Mai come in questi mesi stiamo assistendo all’alzata di testa di gruppi di negazionisti del virus, complottisti convinti che le responsabilità siano dei fantomatici “poteri forti” e analfabeti funzionali, incapaci di discernere tra fake news e notizie.
Ci siamo infiltrati in alcuni gruppi Telegram che contano migliaia di iscritti per raccogliere le notizie (false) più incredibili, tastare gli umori degli utenti e interfacciarci con il volto più oscuro dell’informazione. Quella che sostiene di essere libera ma nasconde al suo interno pericolose frange negazioniste, quando non apertamente anti sistema e reazionarie.

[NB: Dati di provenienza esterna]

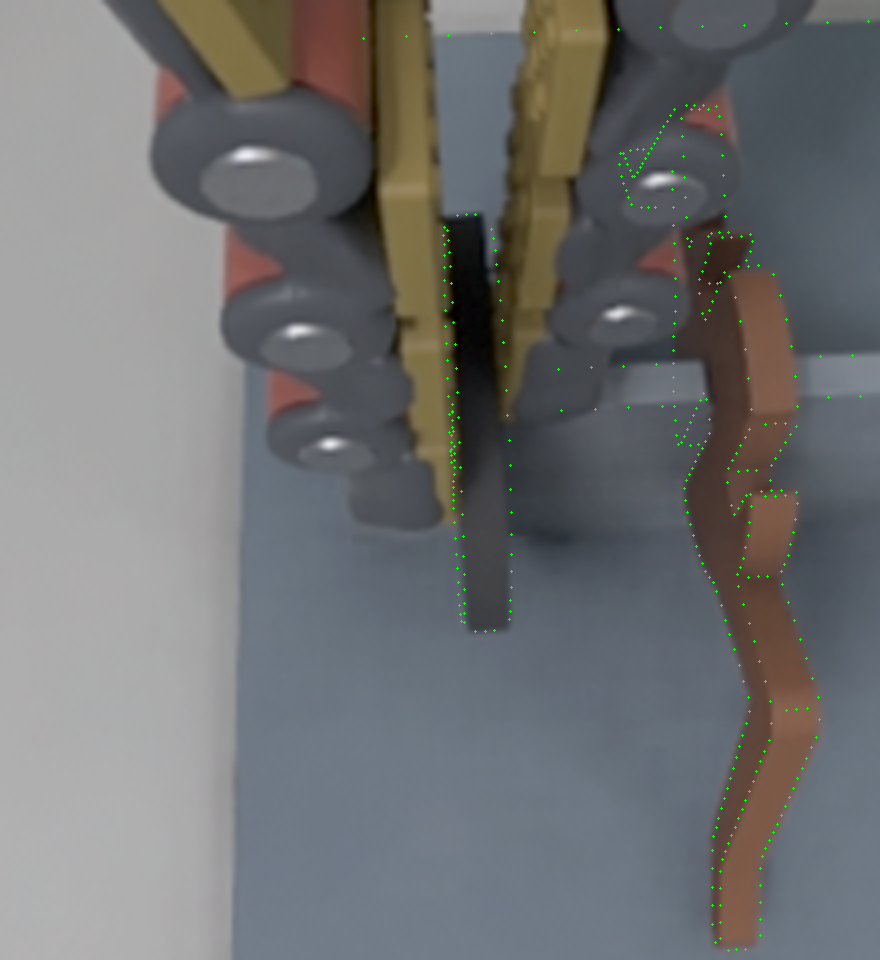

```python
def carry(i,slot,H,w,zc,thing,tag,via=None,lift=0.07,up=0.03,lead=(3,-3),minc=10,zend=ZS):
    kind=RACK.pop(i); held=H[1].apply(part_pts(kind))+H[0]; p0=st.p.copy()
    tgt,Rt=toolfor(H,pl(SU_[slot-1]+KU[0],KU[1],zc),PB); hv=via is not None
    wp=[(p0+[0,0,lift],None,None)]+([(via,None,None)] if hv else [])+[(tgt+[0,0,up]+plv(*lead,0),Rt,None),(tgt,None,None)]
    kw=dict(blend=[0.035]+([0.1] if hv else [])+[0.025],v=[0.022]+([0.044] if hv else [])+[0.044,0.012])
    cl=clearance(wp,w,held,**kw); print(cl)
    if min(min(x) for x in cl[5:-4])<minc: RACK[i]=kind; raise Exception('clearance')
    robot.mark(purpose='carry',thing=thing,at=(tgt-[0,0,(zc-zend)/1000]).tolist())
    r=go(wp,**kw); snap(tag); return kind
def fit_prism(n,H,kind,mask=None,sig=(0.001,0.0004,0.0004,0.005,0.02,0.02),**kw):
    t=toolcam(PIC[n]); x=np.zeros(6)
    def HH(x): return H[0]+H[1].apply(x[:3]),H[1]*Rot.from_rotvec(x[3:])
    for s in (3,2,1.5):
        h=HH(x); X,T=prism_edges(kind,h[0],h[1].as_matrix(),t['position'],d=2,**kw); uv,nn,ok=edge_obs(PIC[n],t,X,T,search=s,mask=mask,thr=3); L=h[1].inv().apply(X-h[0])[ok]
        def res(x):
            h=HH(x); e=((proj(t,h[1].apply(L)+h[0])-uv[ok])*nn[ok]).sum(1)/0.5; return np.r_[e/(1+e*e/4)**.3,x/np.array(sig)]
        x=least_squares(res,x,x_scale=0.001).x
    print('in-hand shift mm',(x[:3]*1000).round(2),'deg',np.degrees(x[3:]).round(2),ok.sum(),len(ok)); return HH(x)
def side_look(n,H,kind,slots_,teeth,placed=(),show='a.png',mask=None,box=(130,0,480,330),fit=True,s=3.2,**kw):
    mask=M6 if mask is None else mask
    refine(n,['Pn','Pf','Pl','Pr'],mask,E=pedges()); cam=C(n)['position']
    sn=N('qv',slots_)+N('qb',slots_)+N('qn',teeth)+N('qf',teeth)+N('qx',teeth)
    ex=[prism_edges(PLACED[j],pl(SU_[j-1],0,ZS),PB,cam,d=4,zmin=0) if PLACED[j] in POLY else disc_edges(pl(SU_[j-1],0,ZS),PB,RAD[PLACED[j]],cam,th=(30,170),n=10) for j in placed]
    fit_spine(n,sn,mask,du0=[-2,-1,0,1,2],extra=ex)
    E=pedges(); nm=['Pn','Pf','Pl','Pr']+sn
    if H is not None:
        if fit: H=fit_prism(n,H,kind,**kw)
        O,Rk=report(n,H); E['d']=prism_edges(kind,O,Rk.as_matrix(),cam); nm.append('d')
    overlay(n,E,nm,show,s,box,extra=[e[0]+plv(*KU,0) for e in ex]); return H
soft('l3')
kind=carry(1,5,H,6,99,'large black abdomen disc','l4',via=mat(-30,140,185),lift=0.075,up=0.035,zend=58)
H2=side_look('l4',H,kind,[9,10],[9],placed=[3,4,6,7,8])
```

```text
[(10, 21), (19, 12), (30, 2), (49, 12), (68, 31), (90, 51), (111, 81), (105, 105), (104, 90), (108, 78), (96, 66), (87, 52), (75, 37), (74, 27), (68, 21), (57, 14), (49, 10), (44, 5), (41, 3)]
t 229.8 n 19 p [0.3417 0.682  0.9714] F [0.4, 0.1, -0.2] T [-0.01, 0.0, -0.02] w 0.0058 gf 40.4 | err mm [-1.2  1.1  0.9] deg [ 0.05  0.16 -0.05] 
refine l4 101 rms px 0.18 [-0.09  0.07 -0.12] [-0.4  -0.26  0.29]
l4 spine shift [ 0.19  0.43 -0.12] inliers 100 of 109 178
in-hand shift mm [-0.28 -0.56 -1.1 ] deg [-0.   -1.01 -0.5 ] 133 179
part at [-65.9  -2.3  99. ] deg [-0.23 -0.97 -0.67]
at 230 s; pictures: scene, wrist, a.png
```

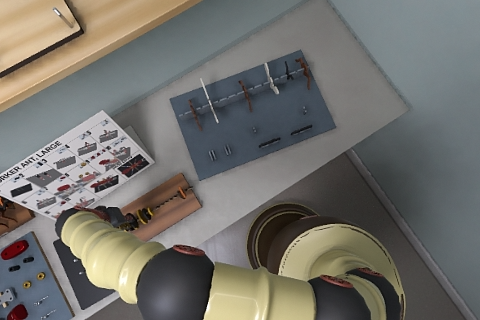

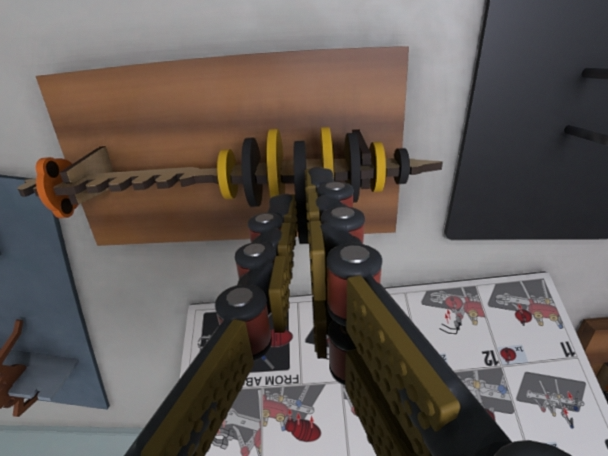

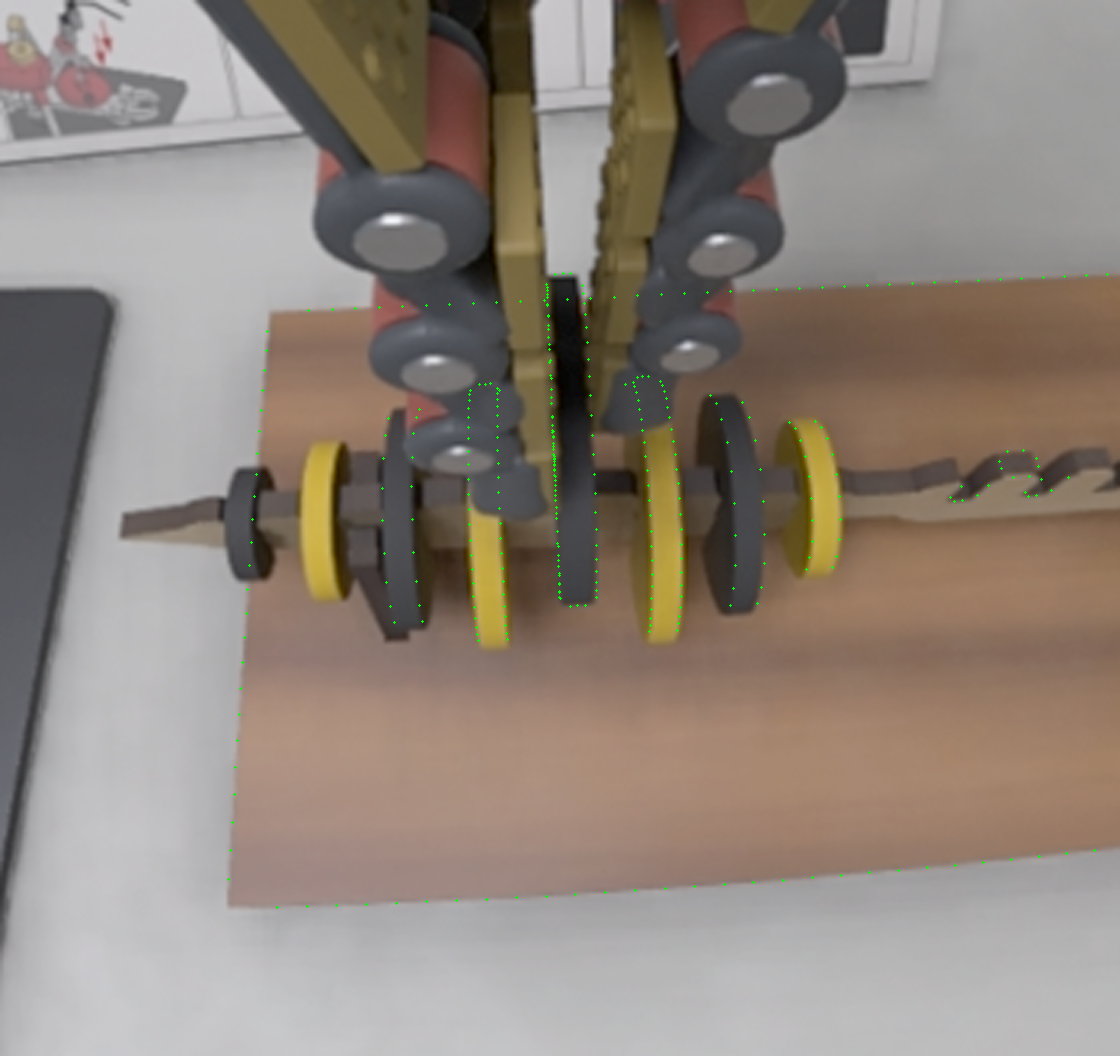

La cosa che salta subito all’occhio è il forte spirito militante su cui si fondano. La scienza, la razionalità, la freddezza dei dati oggettivi non infiammano il cuore delle persone. Ma l’aggressività, la rabbia e la canalizzazione verso un nemico comune polarizzano l’attenzione di migliaia di persone. Forse non è così sbagliato, come sostiene The Vision, che il complottismo si spieghi con la volontà di ricercare un senso e uno scopo in vite spesso spente e prive di un obiettivo. Il complottismo si può spiegare sommando una quantità di fattori: isolamento sociale, ignoranza, rifiuto di colmare le proprie lacune ricorrendo allo studio e all’informazione, credenza che la conoscenza mainstream sia in qualche modo deviata e deviante.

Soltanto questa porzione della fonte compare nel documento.